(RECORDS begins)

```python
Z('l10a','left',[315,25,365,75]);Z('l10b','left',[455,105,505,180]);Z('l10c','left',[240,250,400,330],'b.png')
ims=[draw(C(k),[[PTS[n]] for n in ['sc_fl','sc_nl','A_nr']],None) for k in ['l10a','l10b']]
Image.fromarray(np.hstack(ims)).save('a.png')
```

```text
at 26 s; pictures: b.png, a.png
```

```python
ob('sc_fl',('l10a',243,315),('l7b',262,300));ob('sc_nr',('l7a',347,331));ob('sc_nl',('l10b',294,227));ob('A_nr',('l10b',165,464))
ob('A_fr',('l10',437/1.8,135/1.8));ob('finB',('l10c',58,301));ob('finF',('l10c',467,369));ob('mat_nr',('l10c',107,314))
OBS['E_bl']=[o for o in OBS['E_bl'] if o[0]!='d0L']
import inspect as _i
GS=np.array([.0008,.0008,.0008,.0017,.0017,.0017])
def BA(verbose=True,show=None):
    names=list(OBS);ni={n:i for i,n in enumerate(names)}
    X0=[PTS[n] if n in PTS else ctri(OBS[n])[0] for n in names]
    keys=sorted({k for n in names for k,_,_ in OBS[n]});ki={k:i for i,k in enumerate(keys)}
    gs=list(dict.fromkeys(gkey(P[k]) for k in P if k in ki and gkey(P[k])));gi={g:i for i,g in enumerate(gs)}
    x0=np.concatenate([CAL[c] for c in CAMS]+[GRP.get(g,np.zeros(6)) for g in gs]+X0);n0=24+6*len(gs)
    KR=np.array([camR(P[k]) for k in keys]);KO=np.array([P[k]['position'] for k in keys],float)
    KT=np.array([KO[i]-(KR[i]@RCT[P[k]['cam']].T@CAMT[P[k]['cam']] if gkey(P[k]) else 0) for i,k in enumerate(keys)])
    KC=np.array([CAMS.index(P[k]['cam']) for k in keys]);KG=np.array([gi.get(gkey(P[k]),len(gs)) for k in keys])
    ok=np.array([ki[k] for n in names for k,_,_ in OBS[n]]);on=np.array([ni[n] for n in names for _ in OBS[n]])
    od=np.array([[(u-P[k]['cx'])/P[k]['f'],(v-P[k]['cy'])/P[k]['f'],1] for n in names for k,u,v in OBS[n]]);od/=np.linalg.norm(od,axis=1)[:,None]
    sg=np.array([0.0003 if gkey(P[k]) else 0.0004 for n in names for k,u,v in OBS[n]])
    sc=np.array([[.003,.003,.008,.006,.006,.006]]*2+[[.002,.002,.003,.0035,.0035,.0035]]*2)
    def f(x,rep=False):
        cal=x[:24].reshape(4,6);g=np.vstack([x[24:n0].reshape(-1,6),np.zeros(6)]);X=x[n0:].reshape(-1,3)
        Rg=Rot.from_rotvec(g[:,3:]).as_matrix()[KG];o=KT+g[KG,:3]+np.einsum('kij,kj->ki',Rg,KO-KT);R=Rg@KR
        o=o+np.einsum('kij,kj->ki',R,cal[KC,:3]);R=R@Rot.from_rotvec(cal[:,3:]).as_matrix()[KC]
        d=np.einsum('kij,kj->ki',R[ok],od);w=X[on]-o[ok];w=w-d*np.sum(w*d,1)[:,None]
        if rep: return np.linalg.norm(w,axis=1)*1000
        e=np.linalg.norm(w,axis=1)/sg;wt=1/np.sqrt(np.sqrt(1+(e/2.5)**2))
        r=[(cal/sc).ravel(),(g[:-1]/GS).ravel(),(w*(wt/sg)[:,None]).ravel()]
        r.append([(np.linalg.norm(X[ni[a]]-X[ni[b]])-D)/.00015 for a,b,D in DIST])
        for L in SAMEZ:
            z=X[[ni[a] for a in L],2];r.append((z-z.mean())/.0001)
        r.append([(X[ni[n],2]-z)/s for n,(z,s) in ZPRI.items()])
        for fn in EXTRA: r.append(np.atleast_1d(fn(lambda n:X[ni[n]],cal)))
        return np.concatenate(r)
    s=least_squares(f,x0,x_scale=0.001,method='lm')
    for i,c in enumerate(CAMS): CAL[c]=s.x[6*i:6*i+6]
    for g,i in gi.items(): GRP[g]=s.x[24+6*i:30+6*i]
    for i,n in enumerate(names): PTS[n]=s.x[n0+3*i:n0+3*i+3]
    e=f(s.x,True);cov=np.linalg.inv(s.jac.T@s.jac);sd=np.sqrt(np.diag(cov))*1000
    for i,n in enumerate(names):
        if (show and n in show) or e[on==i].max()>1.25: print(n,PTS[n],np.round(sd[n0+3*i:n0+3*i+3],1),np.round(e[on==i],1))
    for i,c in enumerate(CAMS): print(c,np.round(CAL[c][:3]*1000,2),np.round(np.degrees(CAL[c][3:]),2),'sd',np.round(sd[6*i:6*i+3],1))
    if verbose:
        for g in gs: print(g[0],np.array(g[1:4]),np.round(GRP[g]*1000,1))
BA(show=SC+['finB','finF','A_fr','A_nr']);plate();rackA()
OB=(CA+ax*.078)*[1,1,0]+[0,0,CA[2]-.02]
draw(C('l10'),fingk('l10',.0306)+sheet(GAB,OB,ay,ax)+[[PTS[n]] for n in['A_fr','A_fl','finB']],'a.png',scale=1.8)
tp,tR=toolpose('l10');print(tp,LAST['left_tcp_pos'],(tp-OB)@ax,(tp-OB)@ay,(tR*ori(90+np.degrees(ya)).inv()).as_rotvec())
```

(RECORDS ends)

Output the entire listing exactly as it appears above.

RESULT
```python
Z('l10a','left',[315,25,365,75]);Z('l10b','left',[455,105,505,180]);Z('l10c','left',[240,250,400,330],'b.png')
ims=[draw(C(k),[[PTS[n]] for n in ['sc_fl','sc_nl','A_nr']],None) for k in ['l10a','l10b']]
Image.fromarray(np.hstack(ims)).save('a.png')
```

```text
at 26 s; pictures: b.png, a.png
```

```python
ob('sc_fl',('l10a',243,315),('l7b',262,300));ob('sc_nr',('l7a',347,331));ob('sc_nl',('l10b',294,227));ob('A_nr',('l10b',165,464))
ob('A_fr',('l10',437/1.8,135/1.8));ob('finB',('l10c',58,301));ob('finF',('l10c',467,369));ob('mat_nr',('l10c',107,314))
OBS['E_bl']=[o for o in OBS['E_bl'] if o[0]!='d0L']
import inspect as _i
GS=np.array([.0008,.0008,.0008,.0017,.0017,.0017])
def BA(verbose=True,show=None):
    names=list(OBS);ni={n:i for i,n in enumerate(names)}
    X0=[PTS[n] if n in PTS else ctri(OBS[n])[0] for n in names]
    keys=sorted({k for n in names for k,_,_ in OBS[n]});ki={k:i for i,k in enumerate(keys)}
    gs=list(dict.fromkeys(gkey(P[k]) for k in P if k in ki and gkey(P[k])));gi={g:i for i,g in enumerate(gs)}
    x0=np.concatenate([CAL[c] for c in CAMS]+[GRP.get(g,np.zeros(6)) for g in gs]+X0);n0=24+6*len(gs)
    KR=np.array([camR(P[k]) for k in keys]);KO=np.array([P[k]['position'] for k in keys],float)
    KT=np.array([KO[i]-(KR[i]@RCT[P[k]['cam']].T@CAMT[P[k]['cam']] if gkey(P[k]) else 0) for i,k in enumerate(keys)])
    KC=np.array([CAMS.index(P[k]['cam']) for k in keys]);KG=np.array([gi.get(gkey(P[k]),len(gs)) for k in keys])
    ok=np.array([ki[k] for n in names for k,_,_ in OBS[n]]);on=np.array([ni[n] for n in names for _ in OBS[n]])
    od=np.array([[(u-P[k]['cx'])/P[k]['f'],(v-P[k]['cy'])/P[k]['f'],1] for n in names for k,u,v in OBS[n]]);od/=np.linalg.norm(od,axis=1)[:,None]
    sg=np.array([0.0003 if gkey(P[k]) else 0.0004 for n in names for k,u,v in OBS[n]])
    sc=np.array([[.003,.003,.008,.006,.006,.006]]*2+[[.002,.002,.003,.0035,.0035,.0035]]*2)
    def f(x,rep=False):
        cal=x[:24].reshape(4,6);g=np.vstack([x[24:n0].reshape(-1,6),np.zeros(6)]);X=x[n0:].reshape(-1,3)
        Rg=Rot.from_rotvec(g[:,3:]).as_matrix()[KG];o=KT+g[KG,:3]+np.einsum('kij,kj->ki',Rg,KO-KT);R=Rg@KR
        o=o+np.einsum('kij,kj->ki',R,cal[KC,:3]);R=R@Rot.from_rotvec(cal[:,3:]).as_matrix()[KC]
        d=np.einsum('kij,kj->ki',R[ok],od);w=X[on]-o[ok];w=w-d*np.sum(w*d,1)[:,None]
        if rep: return np.linalg.norm(w,axis=1)*1000
        e=np.linalg.norm(w,axis=1)/sg;wt=1/np.sqrt(np.sqrt(1+(e/2.5)**2))
        r=[(cal/sc).ravel(),(g[:-1]/GS).ravel(),(w*(wt/sg)[:,None]).ravel()]
        r.append([(np.linalg.norm(X[ni[a]]-X[ni[b]])-D)/.00015 for a,b,D in DIST])
        for L in SAMEZ:
            z=X[[ni[a] for a in L],2];r.append((z-z.mean())/.0001)
        r.append([(X[ni[n],2]-z)/s for n,(z,s) in ZPRI.items()])
        for fn in EXTRA: r.append(np.atleast_1d(fn(lambda n:X[ni[n]],cal)))
        return np.concatenate(r)
    s=least_squares(f,x0,x_scale=0.001,method='lm')
    for i,c in enumerate(CAMS): CAL[c]=s.x[6*i:6*i+6]
    for g,i in gi.items(): GRP[g]=s.x[24+6*i:30+6*i]
    for i,n in enumerate(names): PTS[n]=s.x[n0+3*i:n0+3*i+3]
    e=f(s.x,True);cov=np.linalg.inv(s.jac.T@s.jac);sd=np.sqrt(np.diag(cov))*1000
    for i,n in enumerate(names):
        if (show and n in show) or e[on==i].max()>1.25: print(n,PTS[n],np.round(sd[n0+3*i:n0+3*i+3],1),np.round(e[on==i],1))
    for i,c in enumerate(CAMS): print(c,np.round(CAL[c][:3]*1000,2),np.round(np.degrees(CAL[c][3:]),2),'sd',np.round(sd[6*i:6*i+3],1))
    if verbose:
        for g in gs: print(g[0],np.array(g[1:4]),np.round(GRP[g]*1000,1))
BA(show=SC+['finB','finF','A_fr','A_nr']);plate();rackA()
OB=(CA+ax*.078)*[1,1,0]+[0,0,CA[2]-.02]
draw(C('l10'),fingk('l10',.0306)+sheet(GAB,OB,ay,ax)+[[PTS[n]] for n in['A_fr','A_fl','finB']],'a.png',scale=1.8)
tp,tR=toolpose('l10');print(tp,LAST['left_tcp_pos'],(tp-OB)@ax,(tp-OB)@ay,(tR*ori(90+np.degrees(ya)).inv()).as_rotvec())
```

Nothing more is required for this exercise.